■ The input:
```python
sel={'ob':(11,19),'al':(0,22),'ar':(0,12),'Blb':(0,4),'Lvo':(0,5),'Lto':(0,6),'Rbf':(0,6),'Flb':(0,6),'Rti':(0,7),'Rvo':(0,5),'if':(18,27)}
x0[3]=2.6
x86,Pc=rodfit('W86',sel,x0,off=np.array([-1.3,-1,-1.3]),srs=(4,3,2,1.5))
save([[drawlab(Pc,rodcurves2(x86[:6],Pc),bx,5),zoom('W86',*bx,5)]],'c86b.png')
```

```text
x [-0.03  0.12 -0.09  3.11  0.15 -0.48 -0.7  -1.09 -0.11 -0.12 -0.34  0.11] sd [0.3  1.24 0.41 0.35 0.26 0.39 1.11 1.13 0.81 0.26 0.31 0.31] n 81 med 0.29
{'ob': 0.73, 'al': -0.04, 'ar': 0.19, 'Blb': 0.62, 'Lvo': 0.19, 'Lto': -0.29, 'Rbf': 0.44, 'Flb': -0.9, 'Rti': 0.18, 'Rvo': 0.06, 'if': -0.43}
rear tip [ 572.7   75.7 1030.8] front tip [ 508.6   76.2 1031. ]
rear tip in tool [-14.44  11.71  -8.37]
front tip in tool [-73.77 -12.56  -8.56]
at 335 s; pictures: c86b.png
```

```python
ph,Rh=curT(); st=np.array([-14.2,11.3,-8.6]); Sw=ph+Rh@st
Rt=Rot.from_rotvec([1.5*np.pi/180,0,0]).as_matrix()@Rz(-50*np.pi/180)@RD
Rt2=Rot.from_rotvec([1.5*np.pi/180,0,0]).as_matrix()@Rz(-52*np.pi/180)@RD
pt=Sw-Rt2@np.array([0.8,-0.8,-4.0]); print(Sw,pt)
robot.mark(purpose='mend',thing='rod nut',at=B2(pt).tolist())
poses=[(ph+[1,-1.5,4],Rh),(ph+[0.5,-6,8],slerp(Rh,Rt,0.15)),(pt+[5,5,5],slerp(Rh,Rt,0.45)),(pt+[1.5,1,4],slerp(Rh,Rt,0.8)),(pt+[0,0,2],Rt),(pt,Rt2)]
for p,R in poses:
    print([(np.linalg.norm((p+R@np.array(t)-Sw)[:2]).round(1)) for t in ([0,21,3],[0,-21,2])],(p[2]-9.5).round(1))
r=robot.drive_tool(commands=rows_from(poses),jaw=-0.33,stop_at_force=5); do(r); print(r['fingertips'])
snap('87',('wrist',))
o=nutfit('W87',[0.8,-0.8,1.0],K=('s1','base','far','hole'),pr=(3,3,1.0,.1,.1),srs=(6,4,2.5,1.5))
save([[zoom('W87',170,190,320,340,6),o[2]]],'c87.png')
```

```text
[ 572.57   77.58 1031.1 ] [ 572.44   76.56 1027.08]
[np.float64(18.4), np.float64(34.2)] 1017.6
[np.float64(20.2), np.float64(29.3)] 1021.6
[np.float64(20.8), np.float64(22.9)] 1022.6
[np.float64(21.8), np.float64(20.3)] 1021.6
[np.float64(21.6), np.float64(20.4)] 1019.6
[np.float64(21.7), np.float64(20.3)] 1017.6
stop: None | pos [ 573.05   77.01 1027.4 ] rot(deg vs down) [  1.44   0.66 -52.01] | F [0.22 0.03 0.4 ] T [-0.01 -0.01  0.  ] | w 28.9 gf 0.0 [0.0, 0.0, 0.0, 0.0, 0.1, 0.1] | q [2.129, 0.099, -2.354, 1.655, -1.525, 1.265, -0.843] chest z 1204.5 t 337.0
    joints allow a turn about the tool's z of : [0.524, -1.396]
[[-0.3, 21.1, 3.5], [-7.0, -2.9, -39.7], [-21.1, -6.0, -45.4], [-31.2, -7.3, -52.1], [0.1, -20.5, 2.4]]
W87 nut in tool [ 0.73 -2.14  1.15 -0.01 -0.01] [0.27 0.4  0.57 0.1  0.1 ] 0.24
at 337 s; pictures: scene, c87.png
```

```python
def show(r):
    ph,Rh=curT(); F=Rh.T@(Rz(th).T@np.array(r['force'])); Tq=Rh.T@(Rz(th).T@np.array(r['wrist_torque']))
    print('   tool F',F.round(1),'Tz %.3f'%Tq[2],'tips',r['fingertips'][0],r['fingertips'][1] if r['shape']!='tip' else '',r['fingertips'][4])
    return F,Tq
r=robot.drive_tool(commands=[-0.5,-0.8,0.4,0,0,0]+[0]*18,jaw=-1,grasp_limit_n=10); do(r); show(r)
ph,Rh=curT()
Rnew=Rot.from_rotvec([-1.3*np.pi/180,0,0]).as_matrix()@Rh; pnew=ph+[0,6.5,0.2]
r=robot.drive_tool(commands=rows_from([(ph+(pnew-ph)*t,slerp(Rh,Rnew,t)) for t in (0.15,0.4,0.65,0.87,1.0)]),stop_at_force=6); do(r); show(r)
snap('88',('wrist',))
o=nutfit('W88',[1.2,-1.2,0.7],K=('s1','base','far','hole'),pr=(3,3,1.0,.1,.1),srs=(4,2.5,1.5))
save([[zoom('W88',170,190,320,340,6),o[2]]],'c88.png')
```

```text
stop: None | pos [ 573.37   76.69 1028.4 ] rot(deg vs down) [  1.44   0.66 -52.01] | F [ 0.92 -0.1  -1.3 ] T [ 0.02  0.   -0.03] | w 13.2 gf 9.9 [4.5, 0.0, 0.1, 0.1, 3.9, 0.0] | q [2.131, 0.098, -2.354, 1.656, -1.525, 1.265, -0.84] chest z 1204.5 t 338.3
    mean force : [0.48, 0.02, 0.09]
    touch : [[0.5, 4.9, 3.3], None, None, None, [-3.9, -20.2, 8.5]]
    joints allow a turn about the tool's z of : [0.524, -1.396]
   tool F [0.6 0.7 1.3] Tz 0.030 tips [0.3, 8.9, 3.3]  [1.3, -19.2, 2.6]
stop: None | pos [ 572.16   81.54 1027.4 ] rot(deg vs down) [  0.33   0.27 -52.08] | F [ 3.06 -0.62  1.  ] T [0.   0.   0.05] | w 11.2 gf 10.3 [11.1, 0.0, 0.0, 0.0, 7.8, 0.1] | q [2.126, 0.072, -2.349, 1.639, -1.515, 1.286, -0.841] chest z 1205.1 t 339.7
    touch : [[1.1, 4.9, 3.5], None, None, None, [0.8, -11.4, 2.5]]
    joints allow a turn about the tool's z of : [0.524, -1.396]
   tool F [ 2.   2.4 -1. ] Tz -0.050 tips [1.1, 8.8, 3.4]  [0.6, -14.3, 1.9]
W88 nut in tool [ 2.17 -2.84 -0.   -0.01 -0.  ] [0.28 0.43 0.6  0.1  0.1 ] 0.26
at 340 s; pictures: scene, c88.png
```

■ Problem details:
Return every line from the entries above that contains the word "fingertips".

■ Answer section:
r=robot.drive_tool(commands=rows_from(poses),jaw=-0.33,stop_at_force=5); do(r); print(r['fingertips'])
    print('   tool F',F.round(1),'Tz %.3f'%Tq[2],'tips',r['fingertips'][0],r['fingertips'][1] if r['shape']!='tip' else '',r['fingertips'][4])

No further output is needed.